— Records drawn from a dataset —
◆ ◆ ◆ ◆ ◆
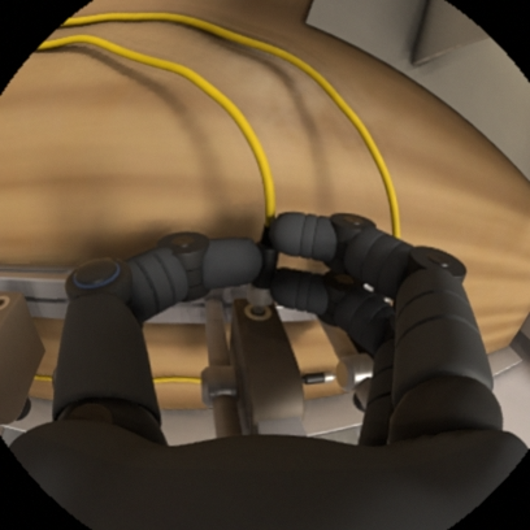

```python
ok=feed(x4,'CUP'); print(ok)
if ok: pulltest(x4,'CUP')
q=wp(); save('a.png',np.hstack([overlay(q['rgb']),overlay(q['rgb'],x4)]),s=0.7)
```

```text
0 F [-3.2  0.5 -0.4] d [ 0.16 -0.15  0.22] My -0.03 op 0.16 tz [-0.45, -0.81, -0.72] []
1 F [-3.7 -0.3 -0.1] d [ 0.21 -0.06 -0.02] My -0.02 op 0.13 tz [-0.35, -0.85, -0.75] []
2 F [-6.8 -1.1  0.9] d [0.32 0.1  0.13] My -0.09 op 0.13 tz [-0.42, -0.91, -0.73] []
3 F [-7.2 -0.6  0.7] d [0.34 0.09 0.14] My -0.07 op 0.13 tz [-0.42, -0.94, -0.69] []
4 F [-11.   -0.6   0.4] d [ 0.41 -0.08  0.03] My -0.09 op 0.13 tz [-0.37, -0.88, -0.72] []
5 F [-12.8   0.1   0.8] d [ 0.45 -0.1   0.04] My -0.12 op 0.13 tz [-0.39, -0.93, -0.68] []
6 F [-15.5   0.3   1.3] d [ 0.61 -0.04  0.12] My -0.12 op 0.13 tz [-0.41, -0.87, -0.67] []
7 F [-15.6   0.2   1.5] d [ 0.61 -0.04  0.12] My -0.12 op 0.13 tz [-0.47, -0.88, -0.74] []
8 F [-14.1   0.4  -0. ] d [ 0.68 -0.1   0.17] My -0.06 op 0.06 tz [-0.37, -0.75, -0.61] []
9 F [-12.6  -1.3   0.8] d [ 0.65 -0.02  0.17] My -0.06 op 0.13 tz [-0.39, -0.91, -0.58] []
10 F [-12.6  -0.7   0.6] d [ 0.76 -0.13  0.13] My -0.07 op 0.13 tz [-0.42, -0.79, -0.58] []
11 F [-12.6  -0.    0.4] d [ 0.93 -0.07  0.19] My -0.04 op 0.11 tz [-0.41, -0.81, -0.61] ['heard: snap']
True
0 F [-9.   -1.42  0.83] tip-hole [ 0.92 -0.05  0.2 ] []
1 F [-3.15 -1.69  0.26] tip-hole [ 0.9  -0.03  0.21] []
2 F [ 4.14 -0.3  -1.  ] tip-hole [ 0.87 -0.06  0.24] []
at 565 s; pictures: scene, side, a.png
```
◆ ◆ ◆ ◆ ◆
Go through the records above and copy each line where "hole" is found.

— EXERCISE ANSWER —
0 F [-9.   -1.42  0.83] tip-hole [ 0.92 -0.05  0.2 ] []
1 F [-3.15 -1.69  0.26] tip-hole [ 0.9  -0.03  0.21] []
2 F [ 4.14 -0.3  -1.  ] tip-hole [ 0.87 -0.06  0.24] []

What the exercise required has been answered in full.